Las letras de los letreros iban desapareciendo. Primero había
carteles con tres letras: R,S,U. Después desapareció la R, y yo pensaba que
Barajas estaba “jugando” conmigo. Cuando la letra S desapareció también, y
quedó sólo la U, pensé que era el siguiente pasillo, y no me equivocaba, pero
las puertas empezaban, como dicta la lógica en el número uno. Volví a mirar el
sms de Judith, y evalué la prodifundidad del pasillo. Resignada caminé rápido
hasta la puerta 70, donde, como una vieja amiga, esperaba Judi guardando sitio
en los primeros puestos de la cola de embarque.

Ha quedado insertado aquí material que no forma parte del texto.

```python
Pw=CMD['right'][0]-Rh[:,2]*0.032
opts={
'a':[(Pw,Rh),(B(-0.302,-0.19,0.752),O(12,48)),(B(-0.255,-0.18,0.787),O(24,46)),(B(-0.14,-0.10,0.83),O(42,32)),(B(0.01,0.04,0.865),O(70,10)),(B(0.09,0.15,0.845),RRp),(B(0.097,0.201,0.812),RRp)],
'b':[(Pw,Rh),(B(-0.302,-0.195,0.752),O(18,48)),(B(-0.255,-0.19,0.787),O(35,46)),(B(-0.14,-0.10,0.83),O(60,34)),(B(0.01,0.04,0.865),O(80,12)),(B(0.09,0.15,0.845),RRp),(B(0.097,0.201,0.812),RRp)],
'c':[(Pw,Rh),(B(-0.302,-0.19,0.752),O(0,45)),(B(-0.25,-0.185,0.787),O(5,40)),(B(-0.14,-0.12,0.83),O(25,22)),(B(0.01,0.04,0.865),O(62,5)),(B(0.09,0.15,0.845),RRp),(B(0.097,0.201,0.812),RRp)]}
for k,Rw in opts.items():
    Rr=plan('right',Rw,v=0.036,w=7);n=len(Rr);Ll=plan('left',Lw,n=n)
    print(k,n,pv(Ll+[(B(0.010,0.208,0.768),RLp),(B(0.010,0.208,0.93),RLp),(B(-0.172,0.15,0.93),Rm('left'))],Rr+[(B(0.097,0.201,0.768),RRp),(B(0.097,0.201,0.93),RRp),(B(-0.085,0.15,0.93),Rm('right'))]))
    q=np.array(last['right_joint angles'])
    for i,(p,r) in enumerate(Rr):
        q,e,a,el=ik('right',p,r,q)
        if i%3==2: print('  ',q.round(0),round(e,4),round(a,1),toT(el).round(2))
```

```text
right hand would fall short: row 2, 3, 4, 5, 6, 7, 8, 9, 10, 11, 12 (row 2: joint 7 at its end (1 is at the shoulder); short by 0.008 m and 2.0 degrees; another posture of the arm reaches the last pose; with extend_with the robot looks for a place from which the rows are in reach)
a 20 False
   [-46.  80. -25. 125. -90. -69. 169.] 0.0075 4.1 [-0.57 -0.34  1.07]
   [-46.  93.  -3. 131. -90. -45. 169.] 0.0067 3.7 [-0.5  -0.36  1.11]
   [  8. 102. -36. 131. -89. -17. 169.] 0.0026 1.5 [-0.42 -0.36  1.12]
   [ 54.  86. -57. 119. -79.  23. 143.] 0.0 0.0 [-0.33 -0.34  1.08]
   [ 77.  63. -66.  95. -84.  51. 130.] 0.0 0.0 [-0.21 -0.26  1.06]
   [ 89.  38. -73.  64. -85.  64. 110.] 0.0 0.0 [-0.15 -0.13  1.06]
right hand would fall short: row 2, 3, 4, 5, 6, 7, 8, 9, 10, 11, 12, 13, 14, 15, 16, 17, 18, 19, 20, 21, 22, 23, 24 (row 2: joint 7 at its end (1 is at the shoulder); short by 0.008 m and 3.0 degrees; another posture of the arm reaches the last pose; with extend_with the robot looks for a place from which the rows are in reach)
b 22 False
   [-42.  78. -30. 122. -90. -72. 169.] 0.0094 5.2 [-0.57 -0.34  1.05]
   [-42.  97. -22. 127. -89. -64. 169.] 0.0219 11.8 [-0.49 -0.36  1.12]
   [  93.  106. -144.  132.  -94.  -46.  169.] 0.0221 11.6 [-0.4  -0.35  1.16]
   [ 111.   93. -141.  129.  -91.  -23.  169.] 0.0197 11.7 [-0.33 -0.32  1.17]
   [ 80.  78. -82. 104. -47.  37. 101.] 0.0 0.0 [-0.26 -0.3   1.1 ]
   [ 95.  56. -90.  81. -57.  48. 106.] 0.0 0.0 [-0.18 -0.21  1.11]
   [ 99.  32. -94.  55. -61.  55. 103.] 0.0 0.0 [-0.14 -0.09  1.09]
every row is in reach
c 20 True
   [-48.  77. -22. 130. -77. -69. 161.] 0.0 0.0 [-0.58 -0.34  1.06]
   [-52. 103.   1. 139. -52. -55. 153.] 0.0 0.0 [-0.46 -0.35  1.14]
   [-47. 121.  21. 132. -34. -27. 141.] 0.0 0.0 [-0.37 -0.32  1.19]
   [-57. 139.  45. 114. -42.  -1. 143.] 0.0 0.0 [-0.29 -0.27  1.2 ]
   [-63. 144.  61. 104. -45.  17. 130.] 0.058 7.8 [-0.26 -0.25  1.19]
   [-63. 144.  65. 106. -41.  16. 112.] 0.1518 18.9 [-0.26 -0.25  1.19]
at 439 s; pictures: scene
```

La suerte nos acompañó cuando al subir al avión, una chica
fue instada a intercambiar su sitio conmigo, permitiendo así que Judith y yo
nos sentáramos juntas. Esto ha ocasionado nuestra primera deuda estadounidense:
le debemos una cerveza.
Por ahora, aún quedan seis largas horas de viaje, que pese a
todo, se están pasando amenas compartiendo las inquietudes de qué haremos en la
gran manzana. La comida de abordo no ha resultado un fiasco, como dicen los
clichés. Lo mejor ha sido el resopón: el primer café americano, servido en
tierra de nadie. Tras eso, y con nostalgia de mi Europa natal, un té con leche
entre pecho y espalda, me ha mantenido con las reservas de cafeína llenas, y
con ánimo de soportar el jetlag.
Recién hemos rellenado un papel asegurando que no portamos
bichos venenosos ni écoli, y ahora trataremos de hechar una siesta, para no
tener ganas de dormir nada más llegar al aeropuerto.
Subiré esta entrada nada más llegar al piso, tras realizar
las llamadas de rigor.
Y cuando lo haga… ESTARÉ EN NUEVA YORK!